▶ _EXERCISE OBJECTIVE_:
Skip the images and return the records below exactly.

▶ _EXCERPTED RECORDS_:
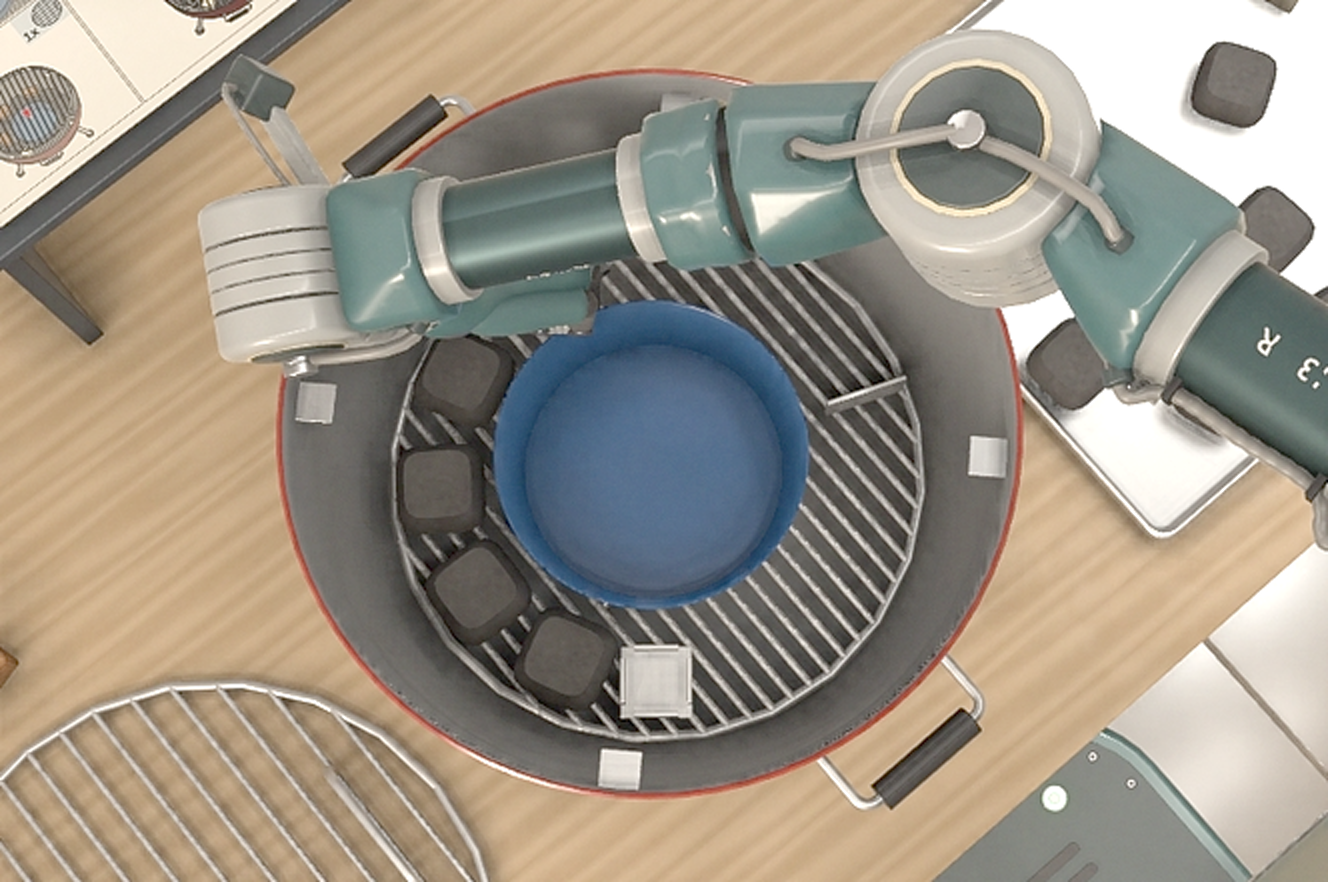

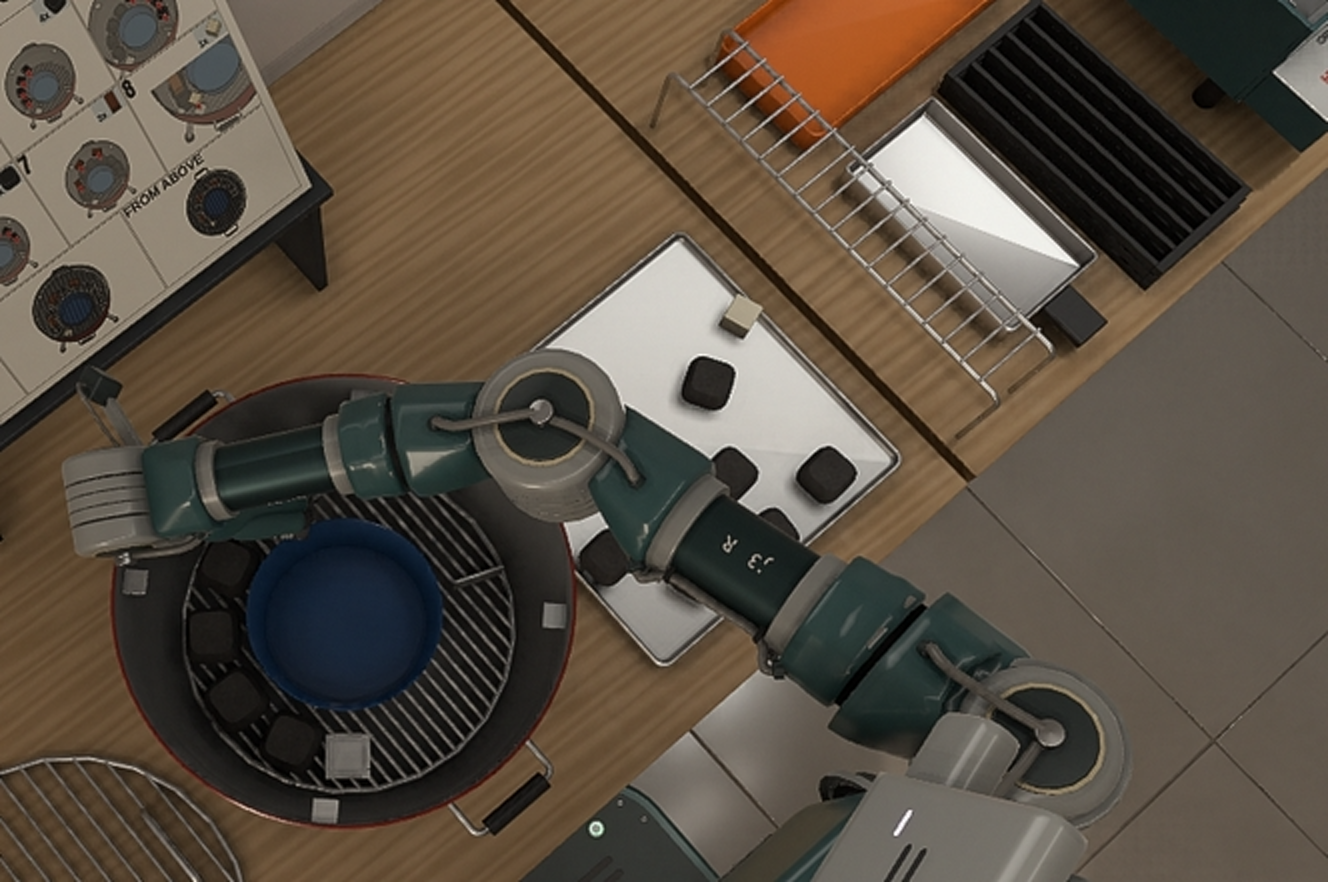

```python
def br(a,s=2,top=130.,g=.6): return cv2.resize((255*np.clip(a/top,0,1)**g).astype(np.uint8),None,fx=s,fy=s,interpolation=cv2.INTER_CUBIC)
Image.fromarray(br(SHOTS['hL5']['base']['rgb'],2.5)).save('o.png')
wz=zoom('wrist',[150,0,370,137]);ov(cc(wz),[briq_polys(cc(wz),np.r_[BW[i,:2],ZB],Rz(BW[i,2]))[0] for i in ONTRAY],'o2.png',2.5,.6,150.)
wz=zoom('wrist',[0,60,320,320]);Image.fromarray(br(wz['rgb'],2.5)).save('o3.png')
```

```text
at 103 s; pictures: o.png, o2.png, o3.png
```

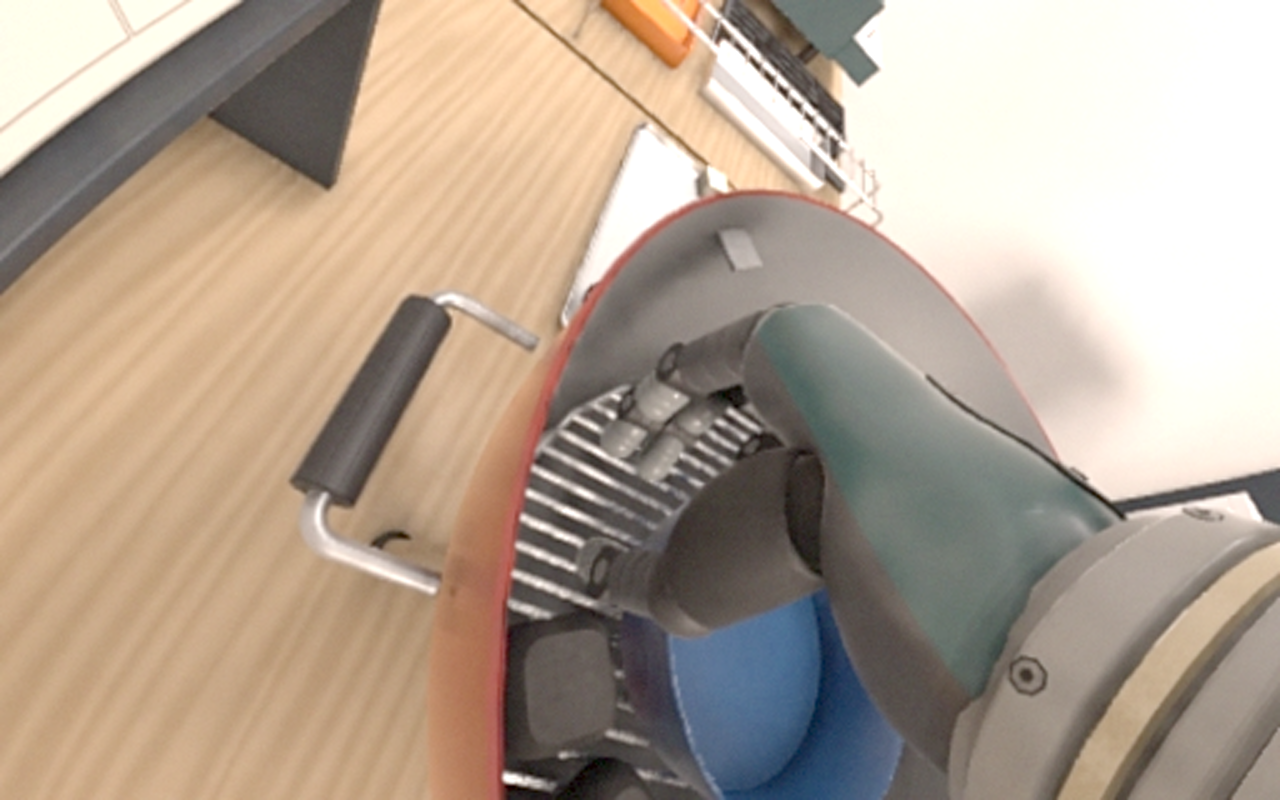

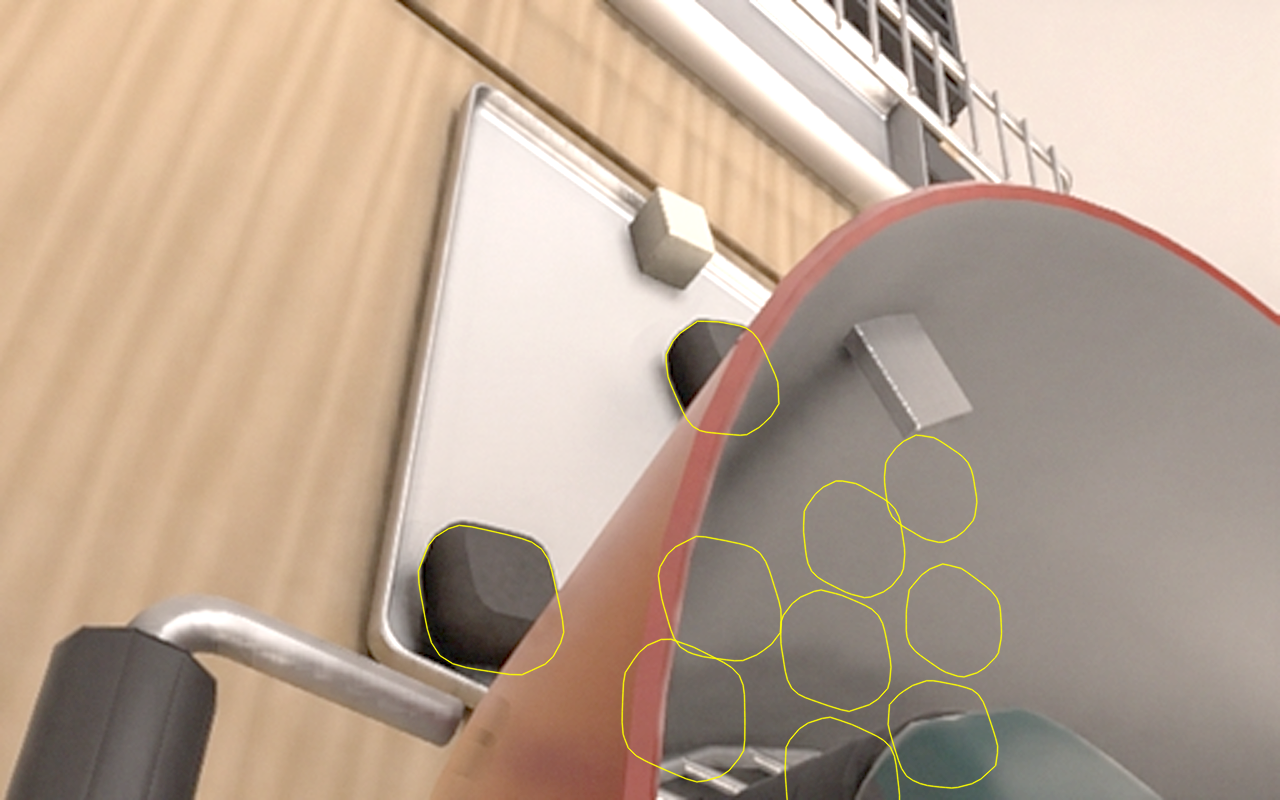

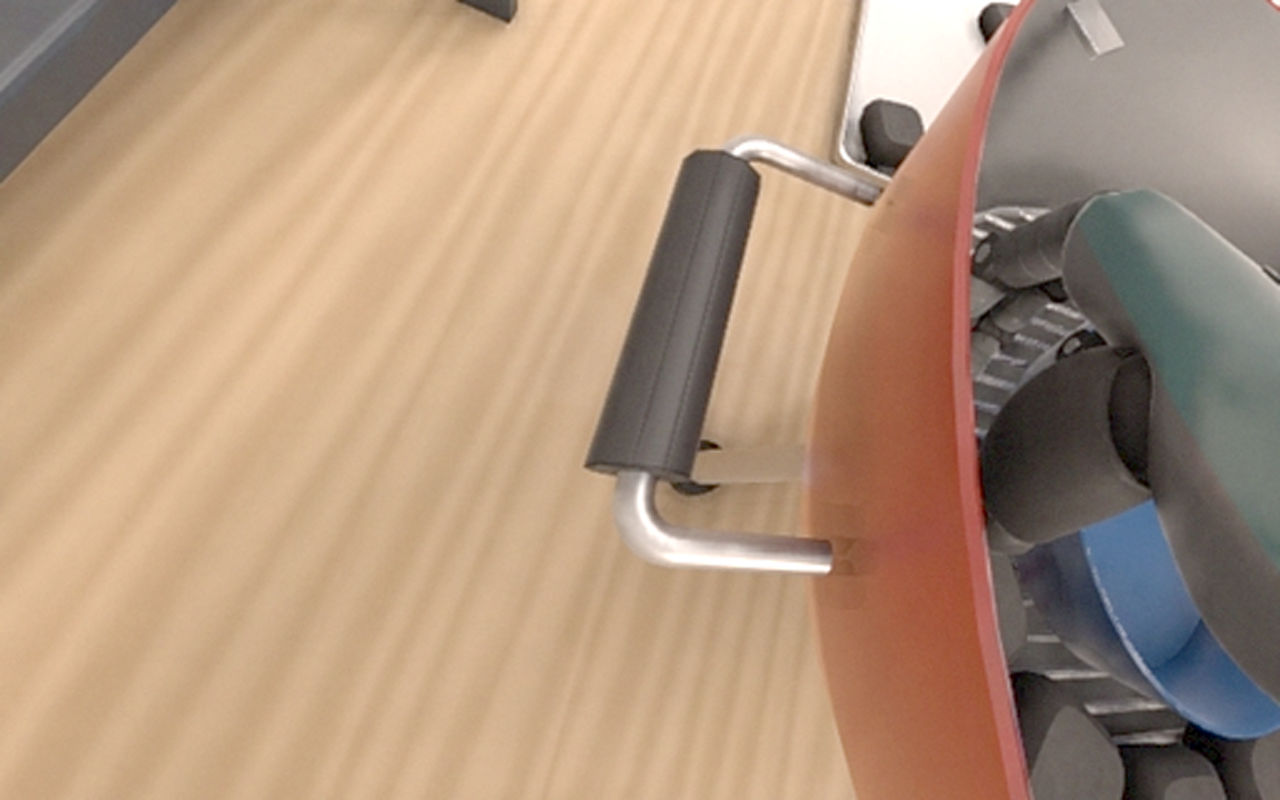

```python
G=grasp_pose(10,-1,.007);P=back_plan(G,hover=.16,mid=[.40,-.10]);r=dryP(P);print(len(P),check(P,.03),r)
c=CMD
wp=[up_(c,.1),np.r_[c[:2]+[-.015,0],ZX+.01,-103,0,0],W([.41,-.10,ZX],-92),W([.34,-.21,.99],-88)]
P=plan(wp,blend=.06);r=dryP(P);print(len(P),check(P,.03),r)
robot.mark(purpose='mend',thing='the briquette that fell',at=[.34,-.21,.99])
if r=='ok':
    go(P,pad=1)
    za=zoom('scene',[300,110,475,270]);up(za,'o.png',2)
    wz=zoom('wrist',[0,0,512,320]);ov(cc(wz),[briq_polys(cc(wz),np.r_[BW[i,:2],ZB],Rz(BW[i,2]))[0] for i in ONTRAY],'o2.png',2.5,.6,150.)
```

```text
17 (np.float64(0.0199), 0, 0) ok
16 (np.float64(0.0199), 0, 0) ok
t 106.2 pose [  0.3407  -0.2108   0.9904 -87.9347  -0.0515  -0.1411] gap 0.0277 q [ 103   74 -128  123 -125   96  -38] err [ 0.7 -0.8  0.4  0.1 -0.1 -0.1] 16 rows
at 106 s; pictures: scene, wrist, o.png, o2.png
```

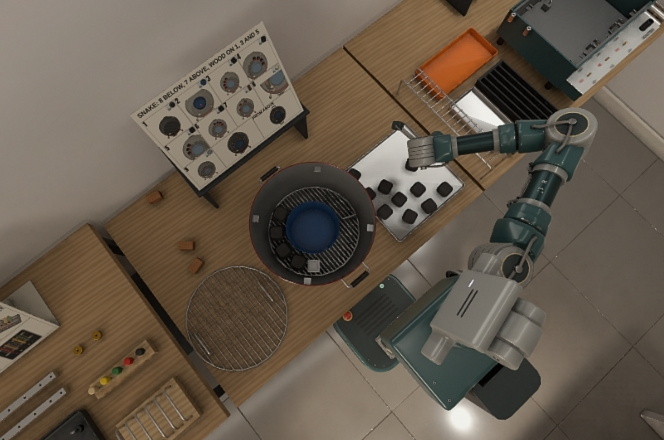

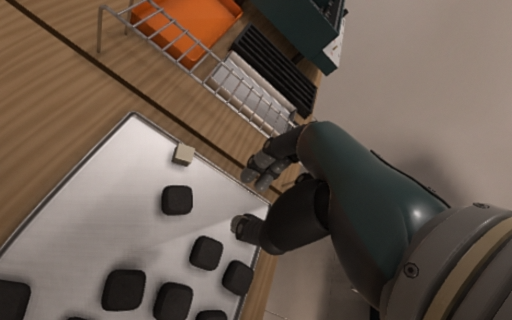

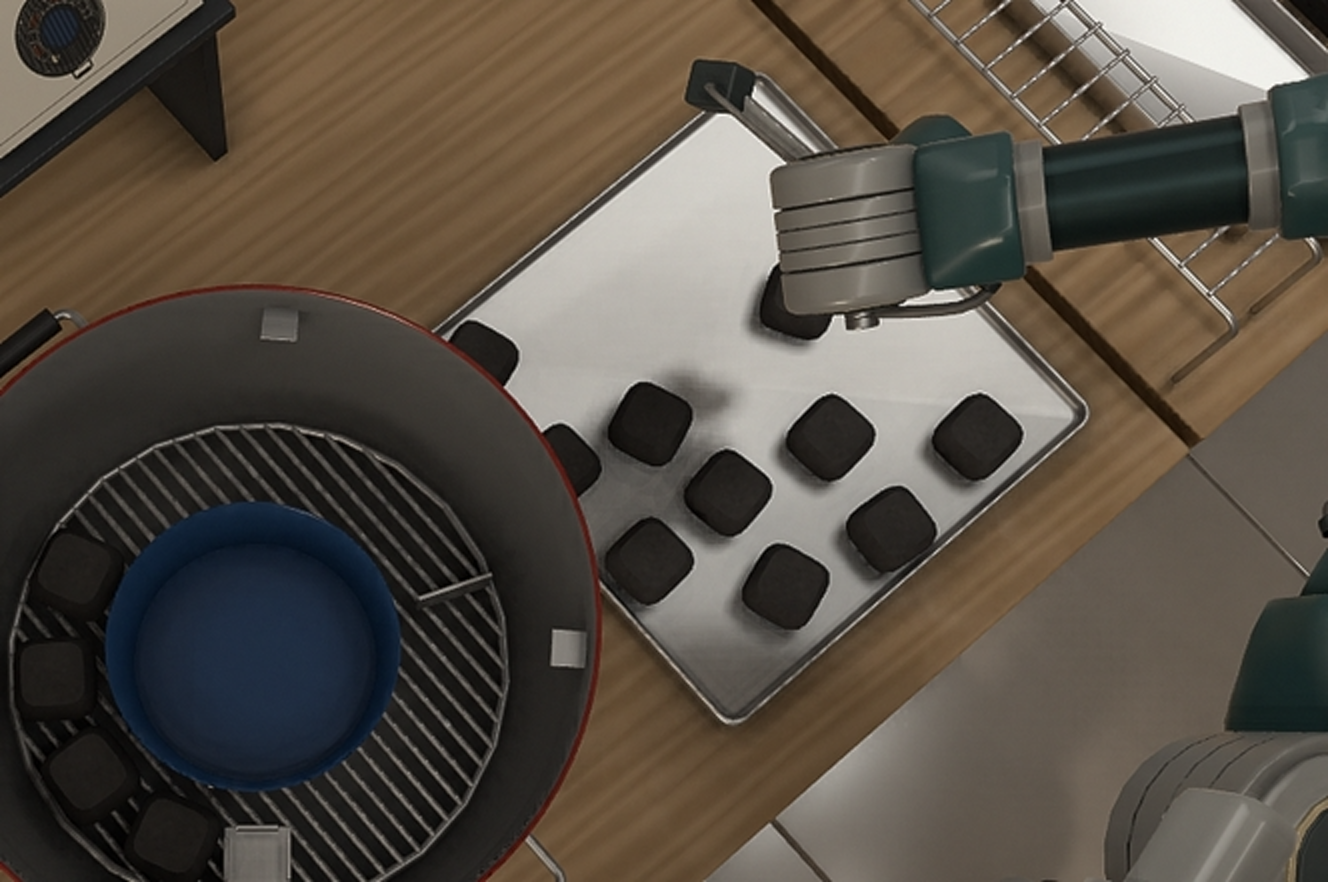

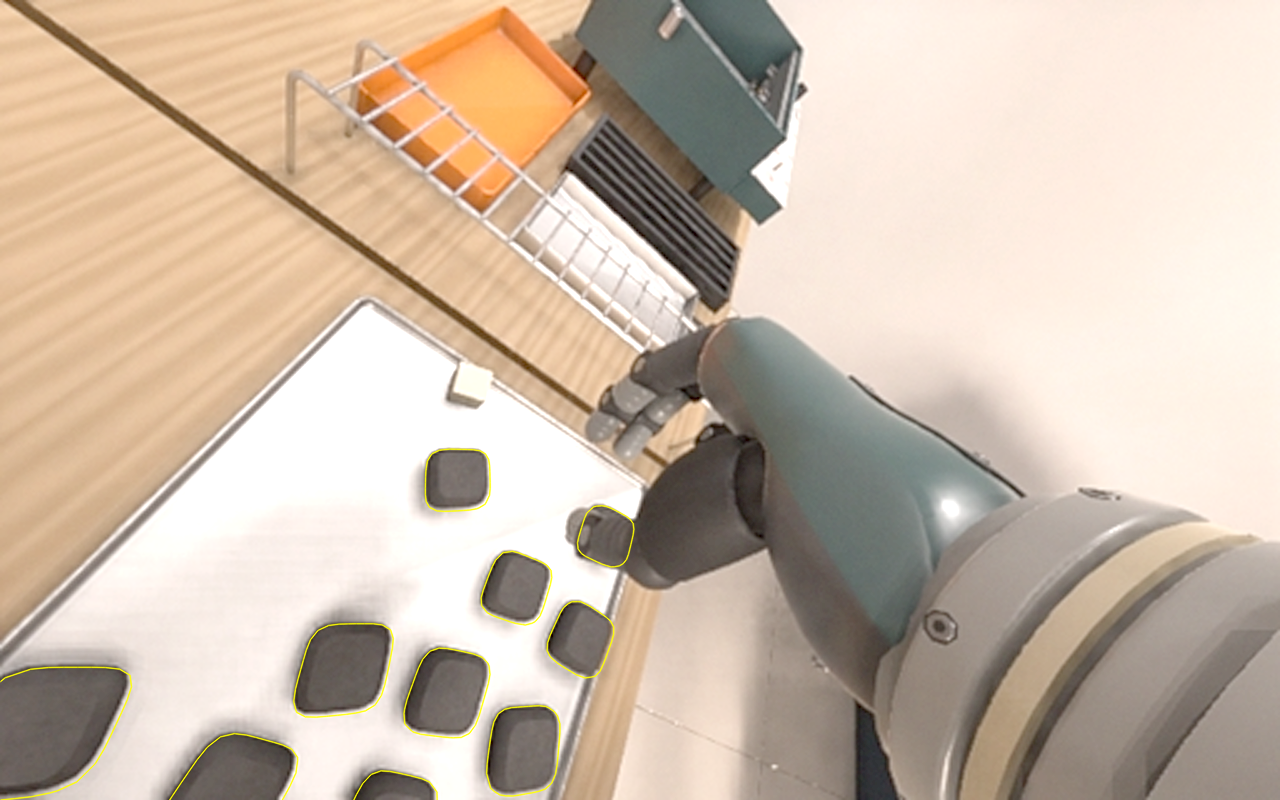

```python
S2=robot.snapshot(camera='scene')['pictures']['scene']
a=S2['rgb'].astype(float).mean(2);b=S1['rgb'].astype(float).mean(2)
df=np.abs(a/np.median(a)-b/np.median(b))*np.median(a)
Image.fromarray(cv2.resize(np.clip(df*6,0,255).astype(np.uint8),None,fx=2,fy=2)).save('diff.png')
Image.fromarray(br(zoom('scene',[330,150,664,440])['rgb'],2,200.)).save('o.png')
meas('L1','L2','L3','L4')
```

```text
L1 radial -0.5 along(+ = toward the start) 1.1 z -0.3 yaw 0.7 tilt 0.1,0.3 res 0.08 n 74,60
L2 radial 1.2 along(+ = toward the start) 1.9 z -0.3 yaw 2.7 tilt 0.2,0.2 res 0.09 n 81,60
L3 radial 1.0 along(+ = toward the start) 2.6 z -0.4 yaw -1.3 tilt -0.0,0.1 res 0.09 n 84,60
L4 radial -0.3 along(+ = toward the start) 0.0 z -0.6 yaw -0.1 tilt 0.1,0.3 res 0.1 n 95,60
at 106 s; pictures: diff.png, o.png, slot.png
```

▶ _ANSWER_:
```python
def br(a,s=2,top=130.,g=.6): return cv2.resize((255*np.clip(a/top,0,1)**g).astype(np.uint8),None,fx=s,fy=s,interpolation=cv2.INTER_CUBIC)
Image.fromarray(br(SHOTS['hL5']['base']['rgb'],2.5)).save('o.png')
wz=zoom('wrist',[150,0,370,137]);ov(cc(wz),[briq_polys(cc(wz),np.r_[BW[i,:2],ZB],Rz(BW[i,2]))[0] for i in ONTRAY],'o2.png',2.5,.6,150.)
wz=zoom('wrist',[0,60,320,320]);Image.fromarray(br(wz['rgb'],2.5)).save('o3.png')
```

```text
at 103 s; pictures: o.png, o2.png, o3.png
```




```python
G=grasp_pose(10,-1,.007);P=back_plan(G,hover=.16,mid=[.40,-.10]);r=dryP(P);print(len(P),check(P,.03),r)
c=CMD
wp=[up_(c,.1),np.r_[c[:2]+[-.015,0],ZX+.01,-103,0,0],W([.41,-.10,ZX],-92),W([.34,-.21,.99],-88)]
P=plan(wp,blend=.06);r=dryP(P);print(len(P),check(P,.03),r)
robot.mark(purpose='mend',thing='the briquette that fell',at=[.34,-.21,.99])
if r=='ok':
    go(P,pad=1)
    za=zoom('scene',[300,110,475,270]);up(za,'o.png',2)
    wz=zoom('wrist',[0,0,512,320]);ov(cc(wz),[briq_polys(cc(wz),np.r_[BW[i,:2],ZB],Rz(BW[i,2]))[0] for i in ONTRAY],'o2.png',2.5,.6,150.)
```

```text
17 (np.float64(0.0199), 0, 0) ok
16 (np.float64(0.0199), 0, 0) ok
t 106.2 pose [  0.3407  -0.2108   0.9904 -87.9347  -0.0515  -0.1411] gap 0.0277 q [ 103   74 -128  123 -125   96  -38] err [ 0.7 -0.8  0.4  0.1 -0.1 -0.1] 16 rows
at 106 s; pictures: scene, wrist, o.png, o2.png
```





```python
S2=robot.snapshot(camera='scene')['pictures']['scene']
a=S2['rgb'].astype(float).mean(2);b=S1['rgb'].astype(float).mean(2)
df=np.abs(a/np.median(a)-b/np.median(b))*np.median(a)
Image.fromarray(cv2.resize(np.clip(df*6,0,255).astype(np.uint8),None,fx=2,fy=2)).save('diff.png')
Image.fromarray(br(zoom('scene',[330,150,664,440])['rgb'],2,200.)).save('o.png')
meas('L1','L2','L3','L4')
```

```text
L1 radial -0.5 along(+ = toward the start) 1.1 z -0.3 yaw 0.7 tilt 0.1,0.3 res 0.08 n 74,60
L2 radial 1.2 along(+ = toward the start) 1.9 z -0.3 yaw 2.7 tilt 0.2,0.2 res 0.09 n 81,60
L3 radial 1.0 along(+ = toward the start) 2.6 z -0.4 yaw -1.3 tilt -0.0,0.1 res 0.09 n 84,60
L4 radial -0.3 along(+ = toward the start) 0.0 z -0.6 yaw -0.1 tilt 0.1,0.3 res 0.1 n 95,60
at 106 s; pictures: diff.png, o.png, slot.png
```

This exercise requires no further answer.